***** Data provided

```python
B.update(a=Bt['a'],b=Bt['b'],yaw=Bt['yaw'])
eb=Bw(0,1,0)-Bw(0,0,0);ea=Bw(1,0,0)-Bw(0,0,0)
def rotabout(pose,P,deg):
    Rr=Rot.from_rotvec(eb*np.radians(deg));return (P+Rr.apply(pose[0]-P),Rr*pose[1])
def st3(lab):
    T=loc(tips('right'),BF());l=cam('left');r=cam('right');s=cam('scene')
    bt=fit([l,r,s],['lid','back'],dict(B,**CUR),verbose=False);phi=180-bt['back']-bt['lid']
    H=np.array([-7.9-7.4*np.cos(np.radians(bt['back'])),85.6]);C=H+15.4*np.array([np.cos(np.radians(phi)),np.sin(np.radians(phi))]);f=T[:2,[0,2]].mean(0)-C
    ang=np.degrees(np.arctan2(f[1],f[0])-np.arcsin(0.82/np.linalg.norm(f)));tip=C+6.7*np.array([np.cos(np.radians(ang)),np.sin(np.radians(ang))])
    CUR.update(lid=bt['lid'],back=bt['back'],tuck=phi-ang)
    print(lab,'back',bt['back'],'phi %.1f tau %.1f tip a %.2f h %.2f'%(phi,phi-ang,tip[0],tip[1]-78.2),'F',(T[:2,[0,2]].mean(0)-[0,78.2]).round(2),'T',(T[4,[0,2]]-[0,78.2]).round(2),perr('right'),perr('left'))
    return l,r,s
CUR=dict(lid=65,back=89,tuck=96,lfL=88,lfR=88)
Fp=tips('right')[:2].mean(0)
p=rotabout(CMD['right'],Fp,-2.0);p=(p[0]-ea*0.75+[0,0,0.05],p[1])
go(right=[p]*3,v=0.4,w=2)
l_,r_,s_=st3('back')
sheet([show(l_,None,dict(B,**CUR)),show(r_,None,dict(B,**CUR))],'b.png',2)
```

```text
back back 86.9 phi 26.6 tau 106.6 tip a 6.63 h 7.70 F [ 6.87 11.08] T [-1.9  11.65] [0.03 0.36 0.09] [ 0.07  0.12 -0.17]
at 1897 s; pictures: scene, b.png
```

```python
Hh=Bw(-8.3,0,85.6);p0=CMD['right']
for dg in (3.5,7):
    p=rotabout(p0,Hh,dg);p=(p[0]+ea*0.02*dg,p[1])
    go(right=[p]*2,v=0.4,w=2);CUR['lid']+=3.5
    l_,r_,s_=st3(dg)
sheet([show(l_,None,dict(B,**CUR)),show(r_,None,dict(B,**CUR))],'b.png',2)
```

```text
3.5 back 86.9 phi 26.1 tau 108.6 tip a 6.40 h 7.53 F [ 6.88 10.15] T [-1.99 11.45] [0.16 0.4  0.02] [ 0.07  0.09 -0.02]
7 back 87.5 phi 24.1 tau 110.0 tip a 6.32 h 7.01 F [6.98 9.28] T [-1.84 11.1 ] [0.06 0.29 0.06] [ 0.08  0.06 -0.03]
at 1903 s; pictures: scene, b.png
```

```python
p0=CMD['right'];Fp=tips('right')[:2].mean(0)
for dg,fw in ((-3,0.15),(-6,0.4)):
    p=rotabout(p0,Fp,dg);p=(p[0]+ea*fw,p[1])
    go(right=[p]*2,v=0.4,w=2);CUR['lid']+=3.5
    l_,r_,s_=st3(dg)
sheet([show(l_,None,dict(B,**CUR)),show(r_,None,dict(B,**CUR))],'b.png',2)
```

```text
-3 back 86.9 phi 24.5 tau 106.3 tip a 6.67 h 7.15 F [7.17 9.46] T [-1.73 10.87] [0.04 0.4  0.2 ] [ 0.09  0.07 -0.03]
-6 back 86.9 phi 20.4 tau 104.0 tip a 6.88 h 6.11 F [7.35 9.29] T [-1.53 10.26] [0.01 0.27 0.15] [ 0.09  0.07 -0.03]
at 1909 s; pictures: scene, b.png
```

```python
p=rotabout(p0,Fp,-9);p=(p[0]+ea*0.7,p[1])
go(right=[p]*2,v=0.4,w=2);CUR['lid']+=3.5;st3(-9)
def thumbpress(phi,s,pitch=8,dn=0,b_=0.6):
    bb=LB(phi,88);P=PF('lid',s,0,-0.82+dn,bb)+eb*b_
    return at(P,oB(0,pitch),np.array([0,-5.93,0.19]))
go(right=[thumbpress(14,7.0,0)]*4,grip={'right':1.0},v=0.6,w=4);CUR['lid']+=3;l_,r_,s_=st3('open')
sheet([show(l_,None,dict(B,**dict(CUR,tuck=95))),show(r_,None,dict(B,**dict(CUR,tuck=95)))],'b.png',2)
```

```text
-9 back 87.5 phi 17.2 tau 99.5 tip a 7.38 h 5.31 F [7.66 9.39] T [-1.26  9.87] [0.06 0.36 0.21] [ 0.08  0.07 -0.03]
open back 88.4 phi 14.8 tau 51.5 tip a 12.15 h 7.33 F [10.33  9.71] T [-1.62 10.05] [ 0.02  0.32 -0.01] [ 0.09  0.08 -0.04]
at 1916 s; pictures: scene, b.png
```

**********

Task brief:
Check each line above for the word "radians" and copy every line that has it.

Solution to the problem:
    Rr=Rot.from_rotvec(eb*np.radians(deg));return (P+Rr.apply(pose[0]-P),Rr*pose[1])
    H=np.array([-7.9-7.4*np.cos(np.radians(bt['back'])),85.6]);C=H+15.4*np.array([np.cos(np.radians(phi)),np.sin(np.radians(phi))]);f=T[:2,[0,2]].mean(0)-C
    ang=np.degrees(np.arctan2(f[1],f[0])-np.arcsin(0.82/np.linalg.norm(f)));tip=C+6.7*np.array([np.cos(np.radians(ang)),np.sin(np.radians(ang))])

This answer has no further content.